Pursuant to Section 13 or 15(d) of
the Securities Exchange Act of 1934
 
Date of Report (Date of earliest event reported):
October 12, 2010
 
BLACKHAWK CAPITAL GROUP BDC, INC.
(Exact name of registrant as specified in its charter)

Delaware
(State or Other Jurisdiction
of Incorporation)
 
814-00678
(Commission
File Number)
 
20-1031329
(IRS Employer
Identification No.)

880 Third Avenue, 12th Floor
New York, New York
(Address of principal executive offices)
10022
(Zip Code)

Registrant’s telephone number, including area code:
(646) 833-1030

Not Applicable
(Former name or former address, if changed since last report)

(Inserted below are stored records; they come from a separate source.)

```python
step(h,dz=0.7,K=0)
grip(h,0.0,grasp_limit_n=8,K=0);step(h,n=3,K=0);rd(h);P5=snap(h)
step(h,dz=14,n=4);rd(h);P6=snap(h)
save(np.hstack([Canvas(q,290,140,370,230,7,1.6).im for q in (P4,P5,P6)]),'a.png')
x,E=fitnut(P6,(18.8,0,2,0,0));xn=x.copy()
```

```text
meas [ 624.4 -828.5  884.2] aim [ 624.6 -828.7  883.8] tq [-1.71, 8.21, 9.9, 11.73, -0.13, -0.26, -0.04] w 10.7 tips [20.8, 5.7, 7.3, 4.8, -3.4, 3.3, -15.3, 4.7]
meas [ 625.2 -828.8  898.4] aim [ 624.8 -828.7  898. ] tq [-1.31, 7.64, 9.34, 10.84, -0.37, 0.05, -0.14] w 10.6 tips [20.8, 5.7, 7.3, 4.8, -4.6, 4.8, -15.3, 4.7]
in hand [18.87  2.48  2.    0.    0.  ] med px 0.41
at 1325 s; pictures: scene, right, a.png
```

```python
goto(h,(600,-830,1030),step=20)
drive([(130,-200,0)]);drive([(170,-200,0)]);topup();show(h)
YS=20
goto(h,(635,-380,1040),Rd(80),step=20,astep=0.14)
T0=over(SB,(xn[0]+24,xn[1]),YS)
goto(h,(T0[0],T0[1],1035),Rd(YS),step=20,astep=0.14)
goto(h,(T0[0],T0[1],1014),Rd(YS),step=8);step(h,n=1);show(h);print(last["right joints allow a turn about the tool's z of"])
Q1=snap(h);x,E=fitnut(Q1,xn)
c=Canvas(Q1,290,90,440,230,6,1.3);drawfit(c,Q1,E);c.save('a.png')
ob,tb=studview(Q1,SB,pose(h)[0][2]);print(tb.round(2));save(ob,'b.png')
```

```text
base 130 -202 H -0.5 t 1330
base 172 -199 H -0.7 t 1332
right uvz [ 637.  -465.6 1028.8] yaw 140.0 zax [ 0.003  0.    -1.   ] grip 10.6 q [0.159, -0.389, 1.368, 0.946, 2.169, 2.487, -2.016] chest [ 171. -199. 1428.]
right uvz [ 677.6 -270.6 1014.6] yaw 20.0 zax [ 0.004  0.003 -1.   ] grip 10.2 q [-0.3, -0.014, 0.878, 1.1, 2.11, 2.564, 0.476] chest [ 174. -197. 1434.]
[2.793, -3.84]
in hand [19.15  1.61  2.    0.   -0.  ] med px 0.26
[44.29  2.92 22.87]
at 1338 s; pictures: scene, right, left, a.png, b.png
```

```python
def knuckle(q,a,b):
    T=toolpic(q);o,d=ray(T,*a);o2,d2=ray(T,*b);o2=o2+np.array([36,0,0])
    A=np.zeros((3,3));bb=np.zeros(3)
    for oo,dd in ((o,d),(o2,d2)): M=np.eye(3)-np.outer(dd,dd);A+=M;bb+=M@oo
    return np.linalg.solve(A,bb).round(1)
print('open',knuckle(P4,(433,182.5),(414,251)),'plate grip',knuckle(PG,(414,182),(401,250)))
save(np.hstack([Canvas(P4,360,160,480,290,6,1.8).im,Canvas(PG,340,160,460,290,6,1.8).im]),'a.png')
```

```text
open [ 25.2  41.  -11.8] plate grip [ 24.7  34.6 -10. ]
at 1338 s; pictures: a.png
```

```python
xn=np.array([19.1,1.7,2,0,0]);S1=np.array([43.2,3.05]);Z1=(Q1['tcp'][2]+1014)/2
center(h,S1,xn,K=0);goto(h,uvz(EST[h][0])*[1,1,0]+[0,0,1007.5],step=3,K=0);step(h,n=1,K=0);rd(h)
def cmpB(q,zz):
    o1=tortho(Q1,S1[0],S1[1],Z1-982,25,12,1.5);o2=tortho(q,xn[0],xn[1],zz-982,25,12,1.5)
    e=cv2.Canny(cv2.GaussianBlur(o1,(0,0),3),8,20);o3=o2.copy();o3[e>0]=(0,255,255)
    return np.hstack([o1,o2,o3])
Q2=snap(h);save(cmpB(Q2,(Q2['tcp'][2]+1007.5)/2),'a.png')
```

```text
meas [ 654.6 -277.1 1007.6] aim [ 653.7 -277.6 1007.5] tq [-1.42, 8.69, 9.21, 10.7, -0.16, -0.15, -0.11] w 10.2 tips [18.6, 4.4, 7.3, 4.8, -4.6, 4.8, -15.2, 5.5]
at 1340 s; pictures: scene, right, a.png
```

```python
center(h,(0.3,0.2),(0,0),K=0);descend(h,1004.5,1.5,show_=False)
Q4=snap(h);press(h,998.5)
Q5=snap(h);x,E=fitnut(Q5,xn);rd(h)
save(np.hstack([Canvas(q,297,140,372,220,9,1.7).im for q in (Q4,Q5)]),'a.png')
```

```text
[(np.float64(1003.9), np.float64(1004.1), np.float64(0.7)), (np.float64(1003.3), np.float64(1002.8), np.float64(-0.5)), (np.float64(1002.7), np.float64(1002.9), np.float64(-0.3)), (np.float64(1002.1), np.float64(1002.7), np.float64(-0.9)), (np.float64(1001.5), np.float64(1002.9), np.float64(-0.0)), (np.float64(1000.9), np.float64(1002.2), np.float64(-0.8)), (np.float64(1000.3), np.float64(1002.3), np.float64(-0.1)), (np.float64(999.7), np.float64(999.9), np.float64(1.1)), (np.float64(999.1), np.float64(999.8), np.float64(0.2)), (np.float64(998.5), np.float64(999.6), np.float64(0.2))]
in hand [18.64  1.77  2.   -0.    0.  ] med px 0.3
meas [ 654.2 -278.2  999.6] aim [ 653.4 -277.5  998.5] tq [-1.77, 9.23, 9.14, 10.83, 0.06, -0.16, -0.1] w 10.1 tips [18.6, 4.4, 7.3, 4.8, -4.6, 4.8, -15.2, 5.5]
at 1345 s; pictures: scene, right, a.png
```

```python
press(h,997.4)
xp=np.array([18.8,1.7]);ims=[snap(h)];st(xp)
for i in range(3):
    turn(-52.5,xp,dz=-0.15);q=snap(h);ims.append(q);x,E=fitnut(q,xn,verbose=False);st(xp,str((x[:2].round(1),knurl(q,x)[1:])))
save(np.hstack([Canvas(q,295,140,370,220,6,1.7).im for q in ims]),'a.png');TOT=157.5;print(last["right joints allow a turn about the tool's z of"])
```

Check the appropriate box below if the Form 8-K filing is intended to simultaneously satisfy the filing obligation of the registrant under any of the following provisions:
 
¨
Written communications pursuant to Rule 425 under the Securities Act (17 CFR 230.425)
 
¨
Soliciting material pursuant to Rule 14a-12 under the Exchange Act (17 CFR 240.14a-12)
 
¨
Pre-commencement communications pursuant to Rule 14d-2(b) under the Exchange Act (17 CFR 240.14d-2(b))
 
¨
Pre-commencement communications pursuant to Rule 13e-4(c) under the Exchange Act (17 CFR 240.13e-4(c))


 
 

 

Section 7
Regulation FD
Item 7.01
Regulation FD Disclosure

On October 12, 2010, Blackhawk Capital Group BDC, Inc., a Delaware corporation (the "Company"), provided to a prospective investor in the Company's convertible note private placement offering under Regulation D of the Securities Act of 1933, as amended ("Securities Act") information about the note offering and the Company in a document titled "Investment Highlights" (the "Investment Highlights").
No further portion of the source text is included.